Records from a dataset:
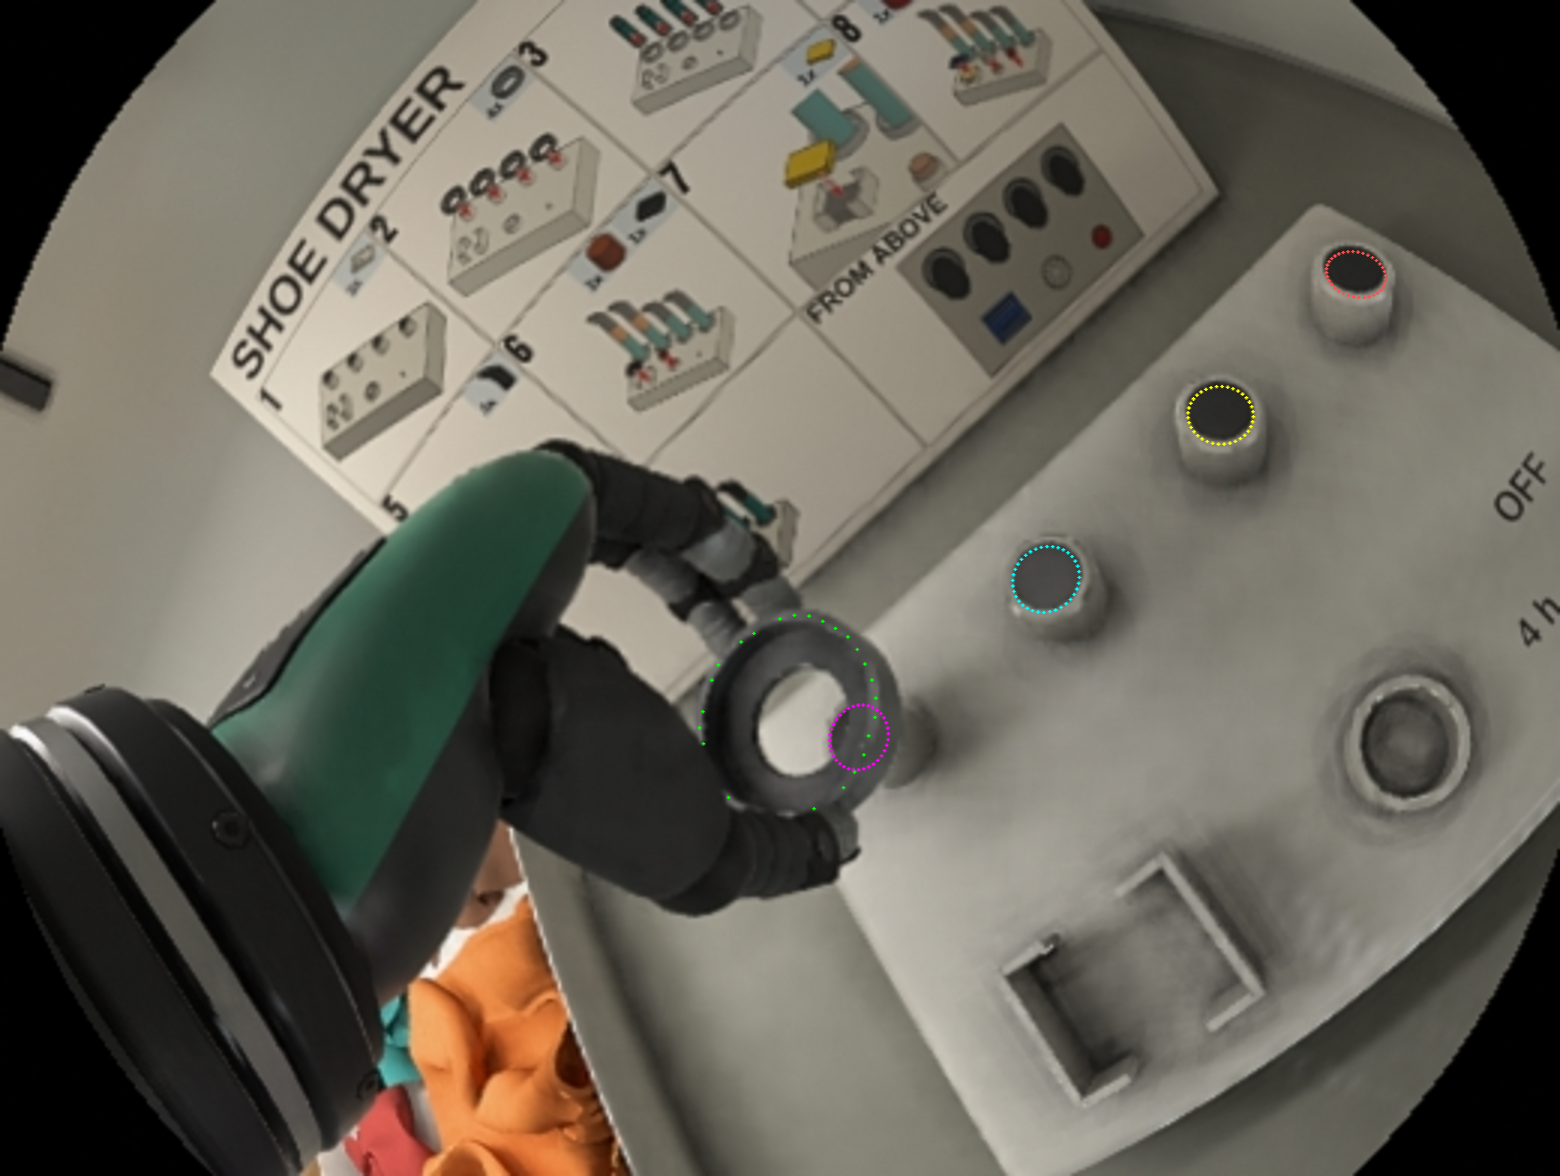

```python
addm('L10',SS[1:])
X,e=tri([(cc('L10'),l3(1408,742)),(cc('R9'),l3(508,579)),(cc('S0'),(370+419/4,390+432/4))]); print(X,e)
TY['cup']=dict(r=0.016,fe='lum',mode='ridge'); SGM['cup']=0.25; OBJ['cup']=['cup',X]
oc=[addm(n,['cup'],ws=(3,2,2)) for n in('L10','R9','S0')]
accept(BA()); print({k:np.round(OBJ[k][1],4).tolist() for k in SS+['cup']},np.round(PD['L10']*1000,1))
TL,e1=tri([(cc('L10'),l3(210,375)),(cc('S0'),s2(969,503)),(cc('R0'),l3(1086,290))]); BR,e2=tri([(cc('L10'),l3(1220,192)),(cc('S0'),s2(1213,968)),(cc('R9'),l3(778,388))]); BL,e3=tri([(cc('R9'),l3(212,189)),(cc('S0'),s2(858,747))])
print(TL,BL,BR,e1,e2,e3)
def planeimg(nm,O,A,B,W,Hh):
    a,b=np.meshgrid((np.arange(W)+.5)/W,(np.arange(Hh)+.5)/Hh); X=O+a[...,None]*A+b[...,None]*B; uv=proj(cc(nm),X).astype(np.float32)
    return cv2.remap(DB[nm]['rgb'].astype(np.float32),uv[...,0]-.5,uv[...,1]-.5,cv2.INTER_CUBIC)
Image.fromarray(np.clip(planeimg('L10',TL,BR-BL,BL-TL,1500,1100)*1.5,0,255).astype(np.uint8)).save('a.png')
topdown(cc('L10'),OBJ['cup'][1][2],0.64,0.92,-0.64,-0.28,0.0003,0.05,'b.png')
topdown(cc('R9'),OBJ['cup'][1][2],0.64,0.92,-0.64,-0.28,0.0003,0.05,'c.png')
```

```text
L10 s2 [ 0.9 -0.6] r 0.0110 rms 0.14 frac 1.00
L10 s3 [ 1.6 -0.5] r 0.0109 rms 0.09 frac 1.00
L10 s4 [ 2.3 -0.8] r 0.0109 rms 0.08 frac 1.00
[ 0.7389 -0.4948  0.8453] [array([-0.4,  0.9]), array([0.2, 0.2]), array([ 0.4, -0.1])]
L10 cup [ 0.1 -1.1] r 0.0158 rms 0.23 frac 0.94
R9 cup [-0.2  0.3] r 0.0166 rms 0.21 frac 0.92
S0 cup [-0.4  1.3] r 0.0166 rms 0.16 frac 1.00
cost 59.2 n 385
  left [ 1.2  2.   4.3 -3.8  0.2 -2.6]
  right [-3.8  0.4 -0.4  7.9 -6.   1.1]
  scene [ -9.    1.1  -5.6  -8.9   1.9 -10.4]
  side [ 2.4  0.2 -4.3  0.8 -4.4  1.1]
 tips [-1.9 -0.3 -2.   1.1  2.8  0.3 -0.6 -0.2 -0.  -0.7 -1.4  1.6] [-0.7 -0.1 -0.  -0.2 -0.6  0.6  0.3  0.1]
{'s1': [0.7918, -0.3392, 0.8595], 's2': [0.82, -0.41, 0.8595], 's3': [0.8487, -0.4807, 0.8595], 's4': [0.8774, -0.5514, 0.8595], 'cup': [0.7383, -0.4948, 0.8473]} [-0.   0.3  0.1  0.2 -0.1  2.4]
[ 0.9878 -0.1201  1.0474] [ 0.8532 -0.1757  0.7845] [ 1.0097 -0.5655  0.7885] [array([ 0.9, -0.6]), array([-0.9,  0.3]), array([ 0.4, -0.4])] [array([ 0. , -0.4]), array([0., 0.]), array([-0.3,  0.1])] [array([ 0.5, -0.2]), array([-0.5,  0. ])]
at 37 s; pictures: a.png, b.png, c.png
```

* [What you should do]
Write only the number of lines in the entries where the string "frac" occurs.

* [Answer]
6